BAGIAN 6

570 27 0
                                    

Sudah seringkali Elang Perak mendengar sepak terjang Pendekar Rajawali Sakti, dan kedigdayaannya dalam mengatasi lawan-lawan. Dan sekarang dia benar-benar berhadapan dengan pendekar muda digdaya berkepandaian tinggi itu. Rasa penasaran membuatnya tidak peduli. Padahal dari benturan tangan tadi, sudah bisa diketahui kalau tingkat tenaga dalam yang dimilikinya masih berada di bawah Pendekar Rajawali Sakti.
"Kau akan menyesal mencampuri urusanku, Pendekar Rajawali Sakti! Hiyaaat...!"
Elang Perak kembali melompat menerjang cepat. Beberapa pukulan keras disertai pengerahan tenaga dalam tinggi, cepat dilepaskan. Rangga segera mengerahkan jurus 'Sembilan Langkah Ajaib'. Tubuhnya meliuk-liuk indah, diimbangi gerakan kaki yang ringan dan lincah sekali. Sehingga, membuat setiap serangan yang dilancarkan Elang Perak tidak membawa hasil sama sekali.
Beberapa kali Elang Perak merubah jurus, tapi tak satu pun serangannya yang berhasil menyentuh tubuh Pendekar Rajawali Sakti. Gerakan-gerakan yang dilakukan Rangga begitu cepat dan ringan. Bahkan terkadang seperti tidak sedang bertarung. Tapi, tidak mudah bagi Elang Perak untuk memasukkan serangannya. Setiap kali pukulannya hampir mengena, manis sekali Rangga selalu berhasil menghindar tanpa diduga sama sekali. Bahkan beberapa kali Pendekar Rajawali Sakti melancarkan serangan balasan yang membuat Elang Perak jadi kelabakan menghindarinya. Padahal, serangan-serangan yang dilakukan Rangga hanya bersifat menguji dan menjajaki tingkat kepandaian lawan saja.
"Setan...!" geram Elang Perak semakin sengit dan penasaran.
Tiba-tiba saja Elang Perak melentingkan tubuh ke belakang, lalu melakukan putaran beberapa kali. Tepat ketika kakinya menjejak tanah, kedua tangannya bergerak cepat mengibas. Langsung dilontarkannya puluhan benda-benda kecil berwarna keperakan ke arah Pendekar Rajawali Sakti.
"Yeaaah...!"
Rangga terpaksa berjumpalitan menghindari serangan-serangan gencar yang dilancarkan Elang Perak. Suara ledakan-ledakan keras menggelegar terdengar di sekitar tubuh Pendekar Rajawali Sakti. Setiap benda keperakan yang dilepaskan Elang Perak, selalu menimbulkan ledakan di saat menghantam tanah atau pohon dan bebatuan yang berada di sekitar pertarungan.
Debu dan kepingan bebatuan serta serpihan dari pepohonan yang hancur terhantam benda keperakan itu, membuat pandangan jadi terhalang. Sehingga, tubuh Rangga benar-benar tak terlihat lagi. Yang terlihat hanyalah bayangan putih saja yang berkelebat cepat menghindari setiap serangan yang datang.
"Hup! Yeaaah...!"
Tiba-tiba saja Rangga merentangkan kedua tangan ke samping, lalu cepat sekali dihentakkan ke depan dengan kedua telapak tangan terbuka lebar-lebar. Pada saat itu, dua cahaya merah melesat cepat ke arah Elang Perak.
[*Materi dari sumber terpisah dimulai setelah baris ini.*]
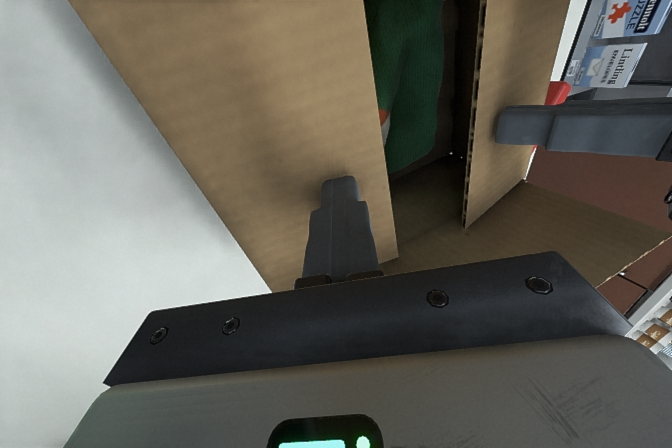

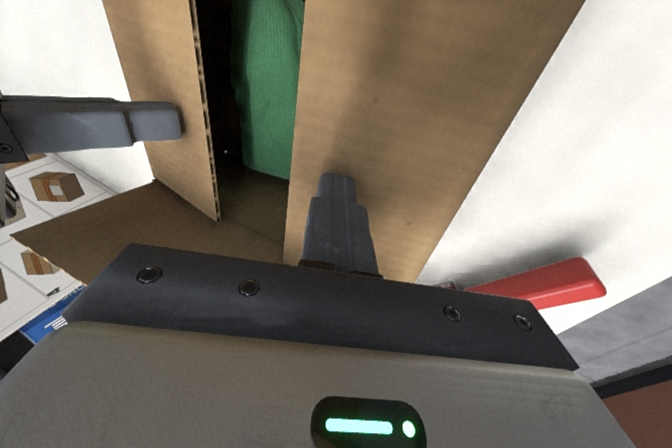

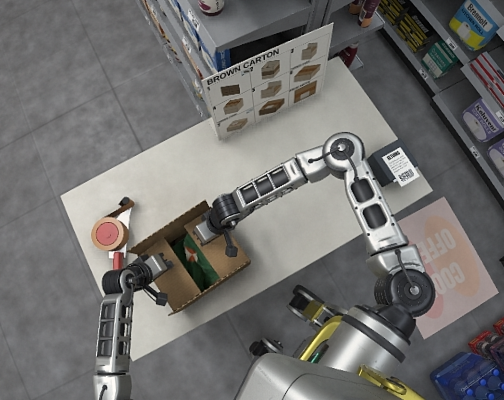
"Heh...?!" Elang Perak terkejut setengah mati. "Hup! Yeaaah...!"
Bergegas tubuhnya melenting ke udara, dan melakukan putaran beberapa kali untuk menghindari sinar-sinar merah yang dilepaskan Rangga dari jurus 'Pukulan Maut Paruh Rajawali' pada tahap terakhir. Dan begitu kaki Elang Perak menjejak tanah, tanpa diduga sama sekali Pendekar Rajawali Sakti sudah meluruk cepat bagaikan kilat. Langsung dilepaskannya satu pukulan keras disertai pengerahan tenaga dalam yang sudah mencapai tingkat kesempurnaan. Begitu cepat serangannya sehingga Elang Perak tidak sempat lagi berkelit.
Desss!
"Akh...!" Elang Perak memekik keras agak tertahan.
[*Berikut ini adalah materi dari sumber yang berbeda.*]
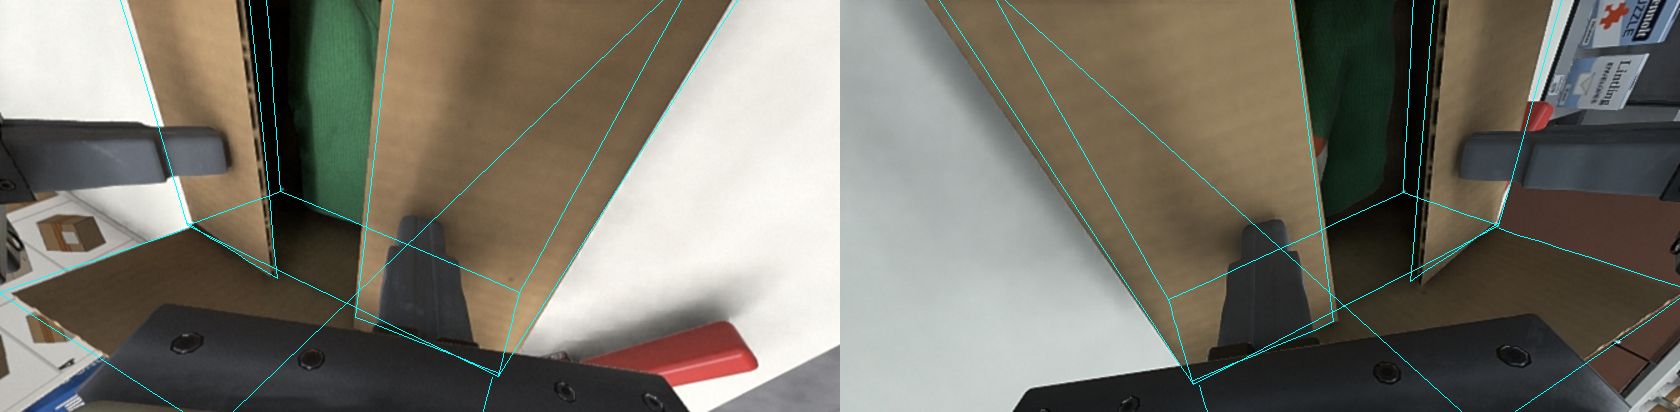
Pukulan Rangga yang begitu keras tepat menghantam dadanya. Akibatnya Elang Perak terpental cukup jauh ke belakang, dan baru berhenti setelah menghantam sebongkah batu yang cukup besar.
"Hoek...!"
Elang Perak memuntahkan darah kental agak kehitaman dari mulutnya yang penuh berlumur darah. Begitu kerasnya pukulan yang dilepaskan Rangga, membuat Elang Perak terpaksa harus menderita luka dalam yang cukup parah di dada.
Sementara Rangga berdiri tegak memandangi Elang Perak yang mencoba bangkit berdiri. Dengan punggung tangan, disekanya darah yang mengucur dari mulut Meskipun bisa bangkit berdiri, tapi sepasang kakinya seakan-akan tidak sanggup lagi menahan berat tubuhnya. Limbung. Elang Perak terpaksa menyangga tubuh dengan berpegangan pada pohon di sampingnya. Dipandanginya Rangga dengan sinar mata redup.
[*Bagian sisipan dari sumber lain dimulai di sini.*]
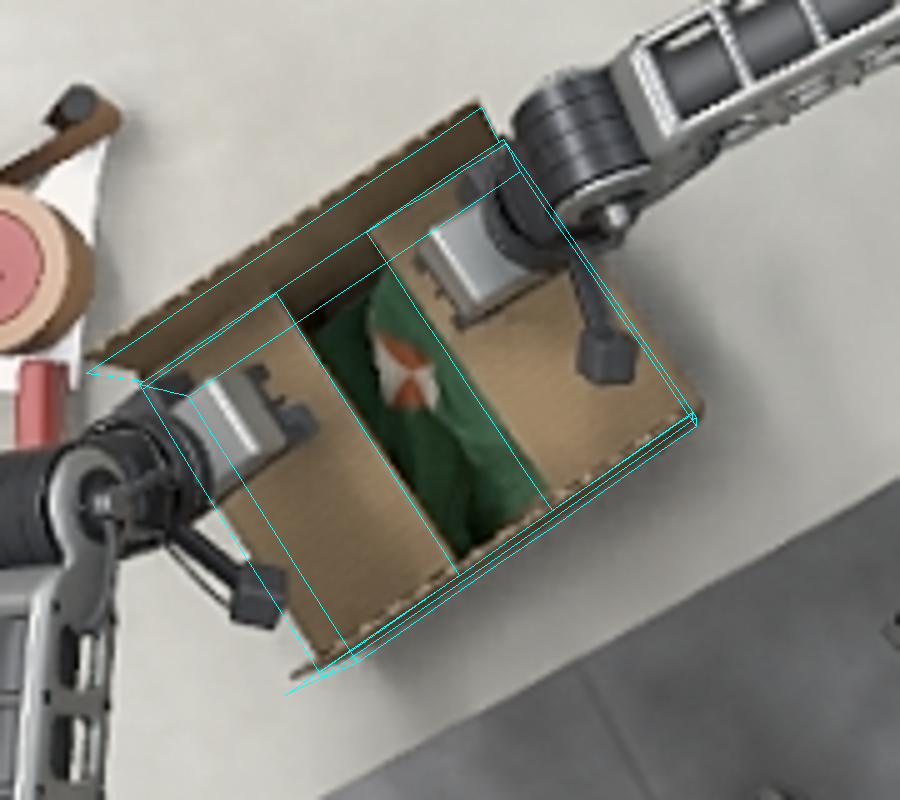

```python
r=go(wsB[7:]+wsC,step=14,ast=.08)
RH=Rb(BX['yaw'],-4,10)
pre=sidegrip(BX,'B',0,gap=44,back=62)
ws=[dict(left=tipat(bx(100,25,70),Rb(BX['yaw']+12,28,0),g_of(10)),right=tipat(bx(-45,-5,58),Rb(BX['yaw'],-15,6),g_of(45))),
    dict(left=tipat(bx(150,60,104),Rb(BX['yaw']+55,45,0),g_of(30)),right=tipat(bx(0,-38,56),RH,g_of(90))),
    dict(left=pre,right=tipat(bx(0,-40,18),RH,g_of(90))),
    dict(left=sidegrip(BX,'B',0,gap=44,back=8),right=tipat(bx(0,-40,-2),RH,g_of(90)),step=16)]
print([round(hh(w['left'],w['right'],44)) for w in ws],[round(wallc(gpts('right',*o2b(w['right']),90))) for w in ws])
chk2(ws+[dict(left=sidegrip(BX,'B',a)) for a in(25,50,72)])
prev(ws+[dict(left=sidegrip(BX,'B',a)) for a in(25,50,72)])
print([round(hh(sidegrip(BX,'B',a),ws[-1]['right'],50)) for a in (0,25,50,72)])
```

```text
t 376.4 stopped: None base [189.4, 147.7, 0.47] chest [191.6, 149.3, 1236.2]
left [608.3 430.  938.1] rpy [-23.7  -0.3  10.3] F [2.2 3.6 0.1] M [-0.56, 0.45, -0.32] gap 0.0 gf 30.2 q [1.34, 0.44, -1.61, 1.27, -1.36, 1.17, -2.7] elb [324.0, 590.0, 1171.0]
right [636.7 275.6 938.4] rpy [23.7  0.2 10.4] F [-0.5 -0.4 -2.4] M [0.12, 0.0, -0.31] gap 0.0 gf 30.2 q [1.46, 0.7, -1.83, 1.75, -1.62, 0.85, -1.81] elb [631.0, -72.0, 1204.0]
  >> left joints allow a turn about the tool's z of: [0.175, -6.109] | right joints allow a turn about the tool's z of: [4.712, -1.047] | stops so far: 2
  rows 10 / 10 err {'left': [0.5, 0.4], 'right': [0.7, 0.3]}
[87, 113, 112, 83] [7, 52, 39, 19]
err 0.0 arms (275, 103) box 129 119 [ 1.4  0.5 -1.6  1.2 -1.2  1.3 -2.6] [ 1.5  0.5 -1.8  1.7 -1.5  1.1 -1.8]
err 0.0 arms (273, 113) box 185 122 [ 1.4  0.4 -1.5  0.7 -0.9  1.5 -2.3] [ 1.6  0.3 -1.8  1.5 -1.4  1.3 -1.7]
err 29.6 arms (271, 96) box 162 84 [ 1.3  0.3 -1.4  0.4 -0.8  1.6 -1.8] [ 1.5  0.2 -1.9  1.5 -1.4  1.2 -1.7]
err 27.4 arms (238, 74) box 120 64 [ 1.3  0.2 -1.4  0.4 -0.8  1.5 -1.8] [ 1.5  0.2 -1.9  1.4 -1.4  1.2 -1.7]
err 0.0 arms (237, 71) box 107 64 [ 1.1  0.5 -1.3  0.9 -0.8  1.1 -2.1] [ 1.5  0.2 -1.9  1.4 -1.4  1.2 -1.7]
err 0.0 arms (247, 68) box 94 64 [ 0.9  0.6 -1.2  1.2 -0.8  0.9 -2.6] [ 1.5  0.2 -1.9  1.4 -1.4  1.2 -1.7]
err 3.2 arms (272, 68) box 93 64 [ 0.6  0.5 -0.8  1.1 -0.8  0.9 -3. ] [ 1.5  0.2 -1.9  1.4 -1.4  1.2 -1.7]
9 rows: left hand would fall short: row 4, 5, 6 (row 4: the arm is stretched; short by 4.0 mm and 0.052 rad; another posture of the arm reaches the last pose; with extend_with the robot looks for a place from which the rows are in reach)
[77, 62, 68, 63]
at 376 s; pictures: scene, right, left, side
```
"Kau benar-benar tangguh, Pendekar Rajawali Sakti," puji Elang Perak, tulus.
"Sebaiknya bersemadilah, Kisanak. Aku yakin, kau menderita luka dalam cukup parah," jelas Rangga.
"Aku tidak menyesal kau tundukkan, Pendekar Rajawali Sakti. Aku bangga bisa dikalahkan pendekar digdaya dan ternama sepertimu," kata Elang Perak lagi diiringi senyum kebanggaan menghias bibirnya. "Hanya satu pesanku, Pendekar Rajawali Sakti. Hati-hatilah pada kedua gadis liar itu. Jangan sampai kau diperalat mereka...."
Setelah berkata demikian, Elang Perak membalikkan tubuhnya. Dia kemudian berjalan tertatih-tatih meninggalkan tempat ini. Beberapa saat Rangga masih berdiri memandangi kepergian Elang Perak, sampai tidak terlihat lagi bayangan tubuhnya.
Perlahan Rangga baru memutar tubuhnya, dan langsung memandang kedua gadis kembar yang berdiri berdampingan. Rangga mengayunkan kakinya perlahan mendekati kedua gadis kembar yang dikenal berjuluk Dewi Kembar dari Utara. Dia baru berhenti setelah jaraknya tinggal sekitar lima langkah lagi di depan mereka.
"Kaliankah yang berjuluk Dewi Kembar dari Utara?" tanya Rangga seakan-akan ingin memastikan.
"Benar," sahut Randita seraya berkerut keningnya.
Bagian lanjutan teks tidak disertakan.